自民党二階幹事長の権勢を見て考える議員の定年制導入

新型コロナウイルスの感染拡大によって影でGOTOを続けさせてきた自民党二階幹事長に批判が集まっています。さらに菅総理と二階幹事長を中心とした8人での会食が話題になり、しかも菅首相を呼び出したのが二階幹事長ということで、図らずも二階幹事長の権勢が浮き彫りになった格好になっています。

なぜ二階幹事長にここまでの権力があるのか。

それは田中角栄以来の金と数の論理で二階幹事長が自民党内で力を得てきたからに他なりません。ようするに選挙で大票田となる各業界団体に対して強い影響力を持つことでのし上がっていったんですね。そう考えると、たとえ二階幹事長が居なくなったなったとしても、その空いた席に違う誰かが座り、またキングメーカーになるだけで政治のやり方そのものは何も変わらないんです。
民主主義の悪い部分を突かれていますからね。そもそも国民の投票率が上がり、一人ひとりがしっかりと考えて投票するようにならないと変えるのが難しいんですよね……。

じゃあ、この政治の悪癖の悪循環を断てないのか。それを絶てるにはどうすればいいんだって話になるんですけれど、個人的には、議員に定年制を設ければいいんじゃないかと思うんです。
ちょっと前に選挙権が20歳から18歳に引き下げられました。ということは制度的に被選挙権の年齢設定も変えられるということです。そして定年制を設けることで、基本的に議員を長期間居座らせない形にする。つまり若い人にどんどんと入れ替わっていくという仕組みにするんです。
そうすれば、長期的に業界団体を牛耳るということも容易に出来なくなり、誰かに権力が集中することが少なくなると思うんですよね。
そんなことは横暴だ!長年の経験を持つ人間の力はそうは言っても必要だ!
そういう反論を言う人もいるでしょう。確かにその通りです。長年の経験が必要なときは必ずあります。ただだからと言って長年の経験を持つものだけが独占して力を持つ必要など全然なく、もっといえば議員である必要もありません。オブザーバーで十分なのです。
そして長年の経験を持つ人が同じことをやり続けるよりも、経験だけを伝えて違う人が入れ替わってやっていく方が組織としては新陳代謝が起こり、健全な状態になるはずです。
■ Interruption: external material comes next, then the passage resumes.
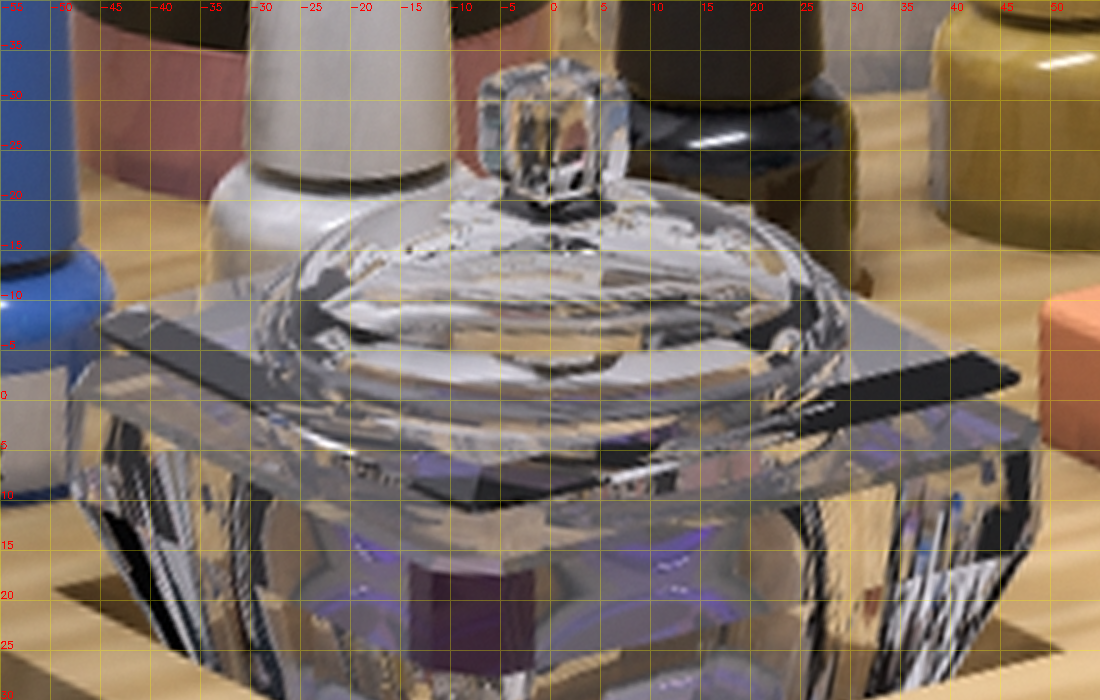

この国の国会議員の被選挙権は衆議院議員で25歳以上、参議院議員で30歳以上にしかありません。それはその年齢にならなければ、議員になる能力がないとみなされているからです。でもその理屈でいうならば、歳をとって認知能力や集中力が落ちた人や、頑固で人の話を聞かなくなってしまった人も、能力的にどうなんだという話になります。若者に対しては線を引くのに、老人には線を引かないというのはあまりに公平性を欠いているのではないでしょうか。
いきなり定年制は厳しくても、少なくとも運転免許証のように認知機能が健常なのかどうか定期的に調べる必要は絶対にあると思います。そしてそこで引っ掛かった人は引退勧告を受けるべきだと思うんですよね。議員というのは老人の名誉職ではなく、国や自治体の行く末を決める大事な仕事なんですから。

どの企業でも役員にでもならない限り、たいていの場合は定年があります。
世間一般では当たり前のことなのに、なぜ議員だけが暗黙の了解のようにそこから外れているのか。そもそもその暗黙の了解とは何なのか。わたしたち国民は自分たちのこととしてはまずはそこからキチンと考えていなくちゃいけませんね。